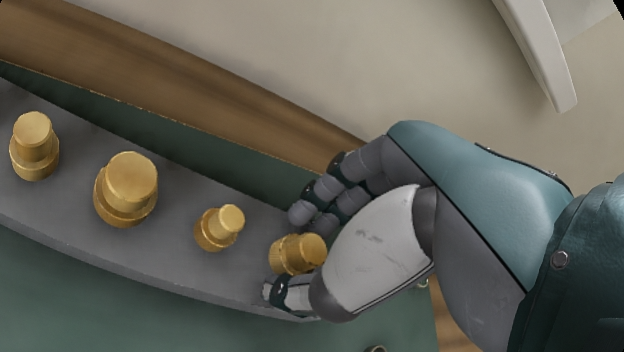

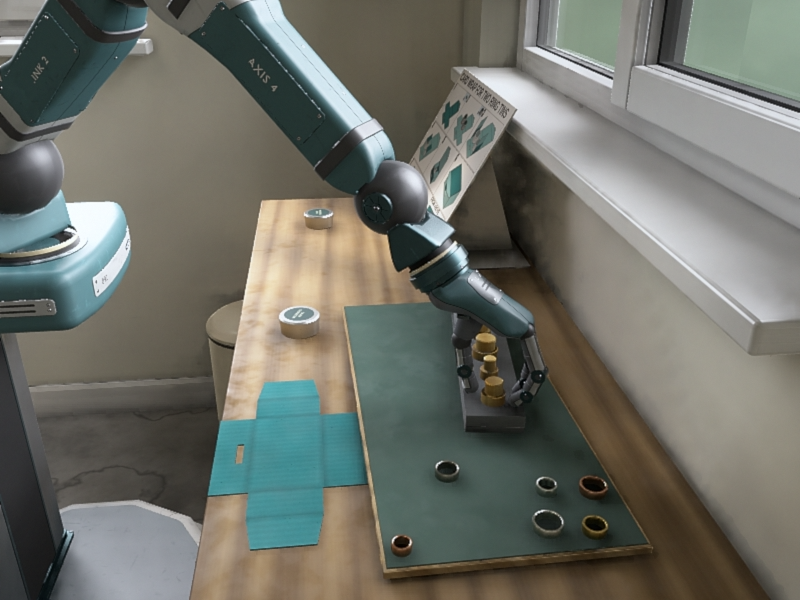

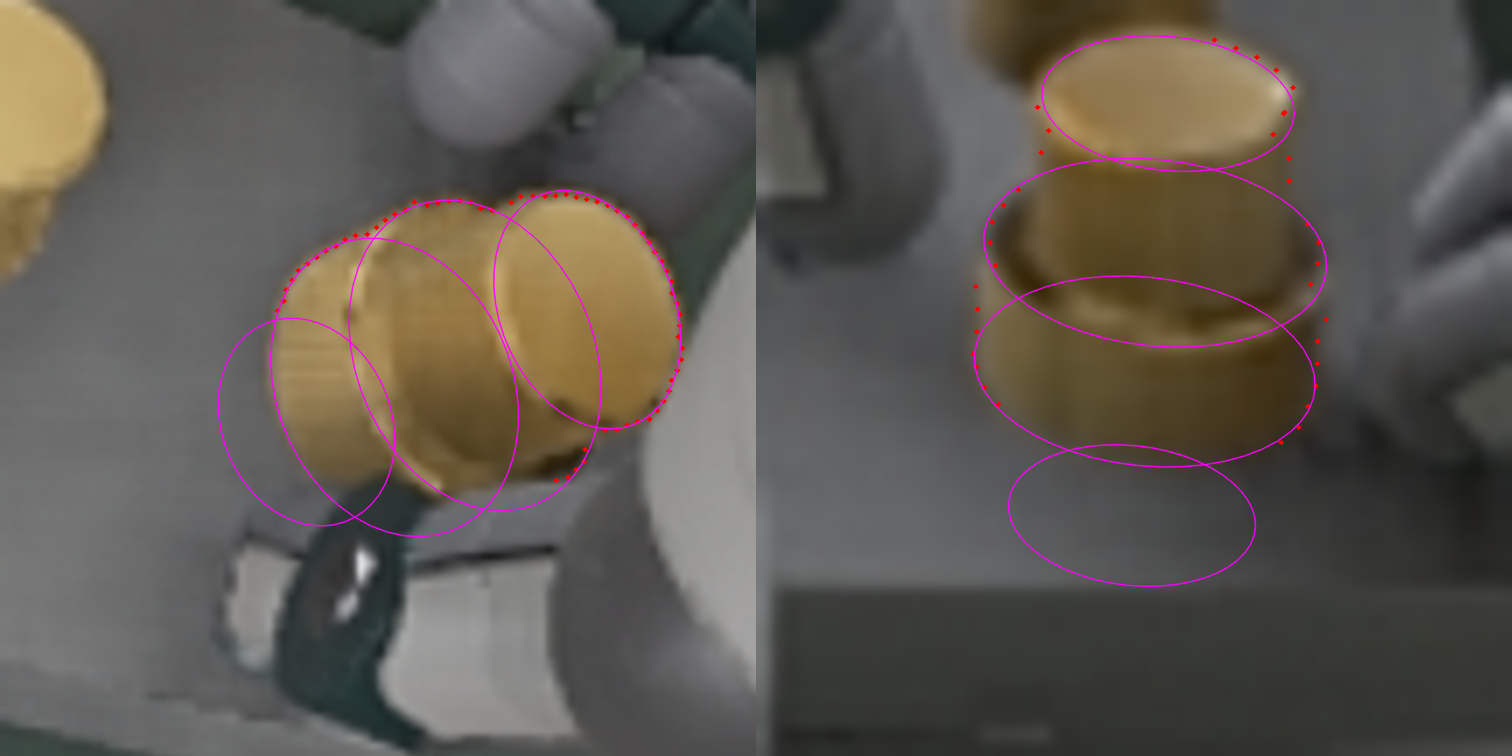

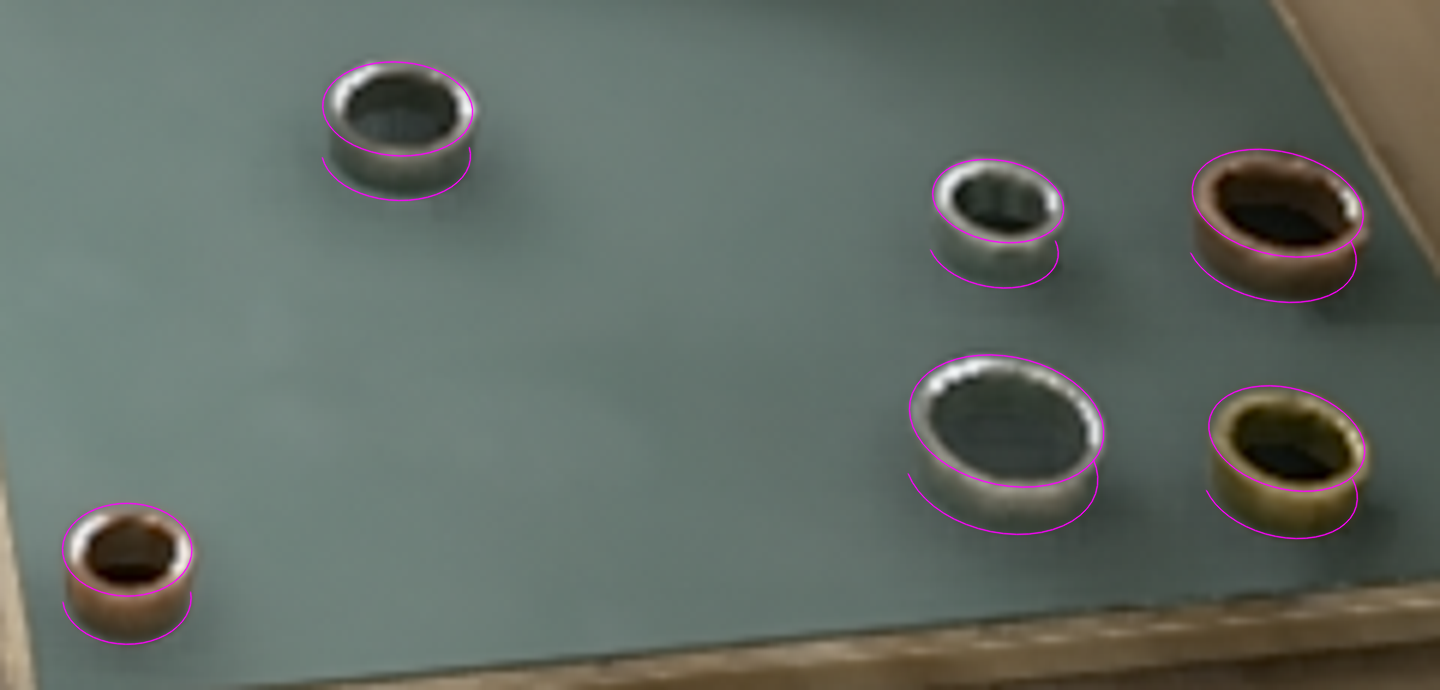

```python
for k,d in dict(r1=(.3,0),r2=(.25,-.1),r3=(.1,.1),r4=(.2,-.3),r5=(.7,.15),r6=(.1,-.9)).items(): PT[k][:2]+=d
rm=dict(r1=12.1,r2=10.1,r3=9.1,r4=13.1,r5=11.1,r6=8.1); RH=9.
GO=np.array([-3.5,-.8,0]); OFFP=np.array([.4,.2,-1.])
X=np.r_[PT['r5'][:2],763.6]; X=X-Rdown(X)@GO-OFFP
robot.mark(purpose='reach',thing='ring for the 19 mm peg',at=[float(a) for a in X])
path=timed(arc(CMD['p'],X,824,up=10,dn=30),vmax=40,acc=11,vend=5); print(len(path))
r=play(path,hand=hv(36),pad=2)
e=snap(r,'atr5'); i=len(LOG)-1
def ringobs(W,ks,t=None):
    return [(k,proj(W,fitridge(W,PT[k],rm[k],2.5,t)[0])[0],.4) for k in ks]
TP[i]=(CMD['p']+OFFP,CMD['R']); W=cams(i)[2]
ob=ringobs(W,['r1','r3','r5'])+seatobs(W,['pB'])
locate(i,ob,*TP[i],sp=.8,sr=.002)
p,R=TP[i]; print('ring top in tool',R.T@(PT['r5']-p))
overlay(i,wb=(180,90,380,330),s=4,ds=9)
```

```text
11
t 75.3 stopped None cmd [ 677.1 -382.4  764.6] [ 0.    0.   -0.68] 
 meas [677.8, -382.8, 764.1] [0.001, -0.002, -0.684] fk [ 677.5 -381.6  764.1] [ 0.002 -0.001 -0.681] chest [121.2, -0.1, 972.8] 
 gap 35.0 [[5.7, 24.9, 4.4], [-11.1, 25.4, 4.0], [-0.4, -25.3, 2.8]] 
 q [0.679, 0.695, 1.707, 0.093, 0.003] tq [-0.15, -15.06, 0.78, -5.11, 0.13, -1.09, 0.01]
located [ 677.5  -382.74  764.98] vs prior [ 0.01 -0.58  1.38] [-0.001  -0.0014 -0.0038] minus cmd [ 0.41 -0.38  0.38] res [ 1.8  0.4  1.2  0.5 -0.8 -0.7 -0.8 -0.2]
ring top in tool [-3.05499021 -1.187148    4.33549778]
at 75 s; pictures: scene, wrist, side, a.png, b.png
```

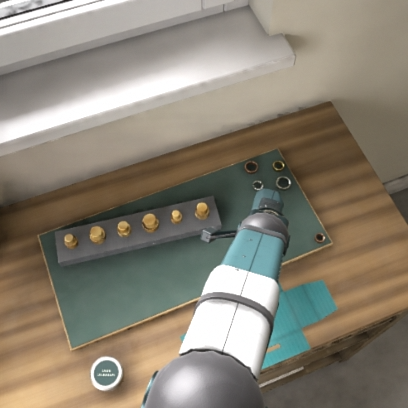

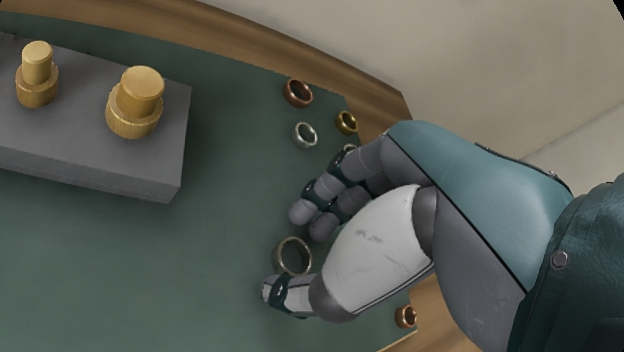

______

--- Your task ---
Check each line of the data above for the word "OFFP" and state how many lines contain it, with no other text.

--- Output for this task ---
3